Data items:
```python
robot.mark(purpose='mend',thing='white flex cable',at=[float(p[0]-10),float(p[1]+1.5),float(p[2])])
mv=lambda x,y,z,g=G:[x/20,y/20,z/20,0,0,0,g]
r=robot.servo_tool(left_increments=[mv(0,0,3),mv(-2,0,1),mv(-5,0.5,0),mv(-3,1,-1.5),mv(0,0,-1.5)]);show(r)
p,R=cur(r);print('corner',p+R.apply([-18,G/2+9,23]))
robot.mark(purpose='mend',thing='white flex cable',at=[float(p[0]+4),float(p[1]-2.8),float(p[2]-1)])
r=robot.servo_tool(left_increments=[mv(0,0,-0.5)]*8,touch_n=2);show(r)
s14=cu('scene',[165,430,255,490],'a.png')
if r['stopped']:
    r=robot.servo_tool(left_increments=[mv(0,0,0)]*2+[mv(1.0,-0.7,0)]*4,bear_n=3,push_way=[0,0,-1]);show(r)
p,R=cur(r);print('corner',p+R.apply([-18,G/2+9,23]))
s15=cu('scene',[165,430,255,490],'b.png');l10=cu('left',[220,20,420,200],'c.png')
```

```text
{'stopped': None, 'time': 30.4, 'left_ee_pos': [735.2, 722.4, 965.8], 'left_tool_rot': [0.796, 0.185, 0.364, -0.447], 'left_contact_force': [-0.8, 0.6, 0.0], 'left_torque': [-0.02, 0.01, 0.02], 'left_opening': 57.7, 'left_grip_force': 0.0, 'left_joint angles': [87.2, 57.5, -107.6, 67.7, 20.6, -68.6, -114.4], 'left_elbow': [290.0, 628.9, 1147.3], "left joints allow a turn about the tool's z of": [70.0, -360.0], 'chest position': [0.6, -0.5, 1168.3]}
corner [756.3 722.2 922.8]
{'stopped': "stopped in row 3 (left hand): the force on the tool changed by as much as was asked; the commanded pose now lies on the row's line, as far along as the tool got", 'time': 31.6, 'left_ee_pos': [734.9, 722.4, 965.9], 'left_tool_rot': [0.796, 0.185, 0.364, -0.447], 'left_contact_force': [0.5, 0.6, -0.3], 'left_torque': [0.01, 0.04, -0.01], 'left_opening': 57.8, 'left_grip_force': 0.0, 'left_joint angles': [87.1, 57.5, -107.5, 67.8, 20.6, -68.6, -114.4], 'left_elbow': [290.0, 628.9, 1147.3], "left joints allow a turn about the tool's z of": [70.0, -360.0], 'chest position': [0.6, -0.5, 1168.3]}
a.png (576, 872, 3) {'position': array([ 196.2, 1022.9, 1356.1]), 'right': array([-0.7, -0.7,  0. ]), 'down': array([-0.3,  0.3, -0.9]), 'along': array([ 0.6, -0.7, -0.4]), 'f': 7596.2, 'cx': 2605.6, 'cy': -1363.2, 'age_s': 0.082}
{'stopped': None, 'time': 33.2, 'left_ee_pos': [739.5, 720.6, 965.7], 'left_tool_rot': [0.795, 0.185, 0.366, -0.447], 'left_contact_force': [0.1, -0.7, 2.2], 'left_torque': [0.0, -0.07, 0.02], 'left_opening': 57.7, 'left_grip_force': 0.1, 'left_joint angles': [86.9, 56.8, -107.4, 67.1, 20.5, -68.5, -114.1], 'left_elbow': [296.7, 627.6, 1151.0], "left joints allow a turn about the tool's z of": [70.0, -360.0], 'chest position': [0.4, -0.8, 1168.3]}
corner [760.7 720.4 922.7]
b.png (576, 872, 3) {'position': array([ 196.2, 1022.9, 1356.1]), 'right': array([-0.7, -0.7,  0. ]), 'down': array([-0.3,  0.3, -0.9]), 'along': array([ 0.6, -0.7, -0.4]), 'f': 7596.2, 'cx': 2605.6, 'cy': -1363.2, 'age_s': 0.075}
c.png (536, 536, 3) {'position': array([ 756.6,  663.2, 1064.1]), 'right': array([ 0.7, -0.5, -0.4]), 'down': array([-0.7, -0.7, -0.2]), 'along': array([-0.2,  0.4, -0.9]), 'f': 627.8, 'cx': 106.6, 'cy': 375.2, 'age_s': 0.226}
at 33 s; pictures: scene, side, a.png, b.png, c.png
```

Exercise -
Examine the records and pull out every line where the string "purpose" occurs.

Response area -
robot.mark(purpose='mend',thing='white flex cable',at=[float(p[0]-10),float(p[1]+1.5),float(p[2])])
robot.mark(purpose='mend',thing='white flex cable',at=[float(p[0]+4),float(p[1]-2.8),float(p[2]-1)])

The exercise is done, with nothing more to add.